To a cold (0° C.) solution of 6b (250 mg, 0.754 mmol) in dry CH₂Cl₂ (4 mL), allyl oxalyl chloride (1.05 mmol, 261 mg) and Et₃N (262 μL, 1.13 mmol) are added over 15 min and left to stir for 0.5 h. The reaction is filtered through pad of silica gel, rinsed with CH₂Cl₂, and concentrated to obtain reddish viscous liquid (195 mg, 58%). ¹H NMR (300 MHz, CDCl₃) δ 0.12 (9H, s), 1.15-1.35 (2H, m), 1.48-1.76 (1H, m), 1.91-2.30 (3H, m), 3.24 (3H, s), 3.43 (1H, t, J=3 Hz) 3.54 (1H, t, J=3 Hz), 3.60-3.71 (1H, m), 4.27-4.52 (4H, m), 4.79-4.85 (2H, m), 5.23-5.49 (2H, m), 5.88-6.05 (1H, m); ¹⁹F NMR (300 MHz, CDCl₃/CFCl₃) δ 224.0 (1F, dt, J 96, 10 Hz). HRMS C₂₀H₃₀FNO₇SiNa (MNa)⁺ 466.1687; calculated: 466.1673.

Example 18

Allyl (4S,8S,9R,10S)-4-methoxy-10-[2,2,2-trifluoro-1-(S)-trimethylsilyloxyethyl]-11-oxo-azatricyclo-[7.2.0.0^3,8]undec-2-ene-2-carboxylate (8a)

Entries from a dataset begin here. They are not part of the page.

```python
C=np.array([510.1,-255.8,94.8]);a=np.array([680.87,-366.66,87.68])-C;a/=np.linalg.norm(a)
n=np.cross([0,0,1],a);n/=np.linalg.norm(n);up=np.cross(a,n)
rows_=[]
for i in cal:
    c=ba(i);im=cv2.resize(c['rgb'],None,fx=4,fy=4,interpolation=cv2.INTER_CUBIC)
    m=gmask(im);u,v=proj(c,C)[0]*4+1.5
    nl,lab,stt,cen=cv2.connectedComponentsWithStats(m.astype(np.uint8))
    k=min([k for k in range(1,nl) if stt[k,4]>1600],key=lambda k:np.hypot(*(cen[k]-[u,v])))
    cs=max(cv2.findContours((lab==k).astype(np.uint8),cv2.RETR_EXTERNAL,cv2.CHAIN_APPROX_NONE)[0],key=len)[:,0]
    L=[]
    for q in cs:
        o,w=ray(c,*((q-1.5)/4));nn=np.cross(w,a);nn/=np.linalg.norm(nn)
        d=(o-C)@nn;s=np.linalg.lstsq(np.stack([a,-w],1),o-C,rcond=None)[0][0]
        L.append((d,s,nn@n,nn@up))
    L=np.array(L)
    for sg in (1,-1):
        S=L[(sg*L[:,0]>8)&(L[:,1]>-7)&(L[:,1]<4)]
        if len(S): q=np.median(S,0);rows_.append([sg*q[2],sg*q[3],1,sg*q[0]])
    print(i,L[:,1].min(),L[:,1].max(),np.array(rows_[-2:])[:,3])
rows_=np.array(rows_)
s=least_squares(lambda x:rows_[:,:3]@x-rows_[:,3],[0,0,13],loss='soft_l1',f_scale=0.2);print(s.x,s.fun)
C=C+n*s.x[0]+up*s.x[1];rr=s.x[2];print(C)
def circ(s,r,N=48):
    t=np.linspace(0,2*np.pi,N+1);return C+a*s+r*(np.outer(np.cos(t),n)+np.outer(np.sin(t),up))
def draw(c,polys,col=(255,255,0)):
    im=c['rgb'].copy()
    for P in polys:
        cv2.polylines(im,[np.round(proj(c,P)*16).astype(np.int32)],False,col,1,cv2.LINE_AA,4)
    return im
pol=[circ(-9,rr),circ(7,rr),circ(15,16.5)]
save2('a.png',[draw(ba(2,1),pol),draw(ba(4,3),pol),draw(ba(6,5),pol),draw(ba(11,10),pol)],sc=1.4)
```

A solution of 7a (2.30 g, 4.80 mmol) and hydroquinone (250 mg, 2.27 mmol) in triethyl phosphite (15 mL) is heated at 140° C. for 2 h. Then it is cooled to rt and the excess P(OEt)₃ is distilled off on Kugelrohr (40° C./0.1 mmHg). The residue is purified by silica gel column chromatography (hexane/EtOAc 9:1) to yield yellowish crystals (1.77 g, 58.8%). ¹H NMR (300 MHz, CDCl₃/TMS) δ 0.20 (9H, s), 1.22-1.59 (2H, m), 1.63 (1H, m), 1.86 (2H, m), 2.08 (1H, m), 3.25 (1H, m), 3.26 (3H, s), 3.54 (1H, m), 4.44 (2H, m), 4.70 (1H, dd, J 4.8, 12.9 Hz), 4.79 (1H, dd, J 4.5, 12.6 Hz), 5.27 (1H, d, J=10.2 Hz), 5.44 (1H, d, J=17.1 Hz), 5.96 (1H, m); ¹⁹F NMR (CDCl₃/CCl₃F) δ −78.5 (d, CF₃; J 8.2 Hz); HRMS C₂₀H₂₉F₃NO₅Si m/z (M+H)⁺ calcd 448.1767. found 448.1760.

Example 19

Allyl (4S,8S,9R,10S)-4-methoxy-10-[2′-fluoro-1-(S)-(trimethylsilyloxy)ethyl]-11-okso-azatricyclo[7.2.0.0^3,8]undec-2-ene-2-carboxylate (8b)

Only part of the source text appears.